What a difference three months, and $10, make for Schlumberger Ltd.
The world’s biggest oilfield services company kicked off earnings season for the industry on Friday morning. Three months ago, unveiling third-quarter figures, it had this to say on the outlook for North American drilling and fracking:
The investment appetite in North America land now seems to be moderating, driven by a growing focus from E&P companies on financial return and the need to operate within cash flow rather than the pursuit of production growth.
Since then, Brent crude oil has risen roughly another $10 a barrel to almost $70. With North American exploration and production companies apparently taking the opportunity to hedge more of their expected production in 2018, doubts about their professed drilling discipline have crept back into the market. And Schlumberger’s tune has also changed:
In North America, 2018 shale oil production is set for another year of strong growth, as the positive oil market sentiments will likely increase both investment appetite and availability of financing.
Also on Friday, the International Energy Agency bumped up its estimate for U.S. crude oil production this year to 10.4 million barrels a day, surpassing the country’s prior record in 1970. OPEC raised its own estimate the day before.
So the first takeaway from Schlumberger’s numbers is that it adds another signal that shale production is set for a big jump this year, and one from a company embedded deeply in the global oil and gas business.

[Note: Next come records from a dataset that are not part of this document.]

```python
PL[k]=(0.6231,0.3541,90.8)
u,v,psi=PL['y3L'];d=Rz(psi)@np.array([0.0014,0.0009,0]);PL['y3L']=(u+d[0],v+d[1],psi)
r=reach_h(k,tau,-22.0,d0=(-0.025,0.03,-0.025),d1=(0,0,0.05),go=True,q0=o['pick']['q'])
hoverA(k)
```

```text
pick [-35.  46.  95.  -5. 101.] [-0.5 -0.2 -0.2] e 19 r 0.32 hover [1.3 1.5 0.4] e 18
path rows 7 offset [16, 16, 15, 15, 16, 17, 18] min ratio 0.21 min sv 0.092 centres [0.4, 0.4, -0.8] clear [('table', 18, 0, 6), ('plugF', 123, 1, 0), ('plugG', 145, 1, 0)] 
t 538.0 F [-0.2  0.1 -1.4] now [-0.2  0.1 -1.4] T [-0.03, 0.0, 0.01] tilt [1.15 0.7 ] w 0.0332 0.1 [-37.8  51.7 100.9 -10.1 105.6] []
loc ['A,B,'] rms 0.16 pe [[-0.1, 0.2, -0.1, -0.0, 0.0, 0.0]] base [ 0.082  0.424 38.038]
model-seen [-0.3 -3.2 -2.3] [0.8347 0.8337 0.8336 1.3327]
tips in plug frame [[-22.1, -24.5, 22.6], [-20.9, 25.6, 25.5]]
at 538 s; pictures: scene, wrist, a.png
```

It isn’t just words. Three weeks ago, Schlumberger announced a surprise deal to buy Weatherford International PLC’s U.S. pressure pumping fleet (used for fracking wells) for $430 million. Originally, the two companies planned to pool their efforts in a joint-venture servicing E&P firms. Instead, Schlumberger capitalized on Weatherford’s weakness — it had net debt to capital of 84 percent at the end of September — to get 20 frack fleets for a song.
Factoring in $100 million for the cost of getting some of these back to working order after being mothballed, Schlumberger got them at roughly $500 per unit of hydraulic horsepower, at least a third lower than the cost of newly built equipment. And they’re going straight back to work, too: Schlumberger expects to deploy all of them this year, just as it did with its existing fleet last year (and was hence maxed out).
Schlumberger’s pivot fits with the zeitgeist. There’s a two-speed global oil and gas market, with North American investment set to rise another 15-20 percent this year, according to Schlumberger, while spending in the rest of the world is set to eke out a gain for the first time in four years, of 5 percent. Schlumberger has a bigger international business than its rivals and has, unsurprisingly, tended to talk up the prospects of a recovery there.
Yet the market is the market, and North America’s share in Schlumberger’s revenue has been climbing since the start of 2016. Of the roughly $1.1 billion increase, year over year, in revenue before eliminations in the fourth quarter, the region accounted for 98 percent of that growth.
Schlumberger reiterated its optimism about international markets on Friday, citing several new contracts in Saudi Arabia and India, among other countries. The logic of Schlumberger’s position is clear: Several years of lower spending must ultimately lead to fears of a supply gap and, therefore, resumed investment in areas outside of North America’s shale hot-spots.
The difficulty it still faces, however, is getting the market enthused about this while rivals with higher exposure to those hot-spots, especially Halliburton Corp., hold the spotlight in the near term. It didn’t help that Schlumberger said the current quarter will be “transitory” as it absorbs the extra cost of redeploying people and assets for those international contract wins. Nor did a roughly $1 billion write-off of its business in Venezuela.
The real numbers to watch when it comes to gauging how quickly Schlumberger’s international business will accelerate, though, are medium-term oil-price expectations. For oil majors to ramp up spending on prospects outside of the shale patch, which take longer to develop, they’ll need comfort that the market will be favorable when those barrels eventually appear.
While oil futures aren’t forecasts, a sustained increase in prices at the back end of the curve would certainly offer some such comfort. As it is, 2020 Brent swaps have climbed about $6 a barrel since Schlumberger’s last set of results, nudging them above $60.
For that helpful trend to continue, though, we’ll need to see signs of moderation in the business that is currently powering Schlumberger’s revenue and profits: North America.
This column does not necessarily reflect the opinion of Bloomberg LP and its owners.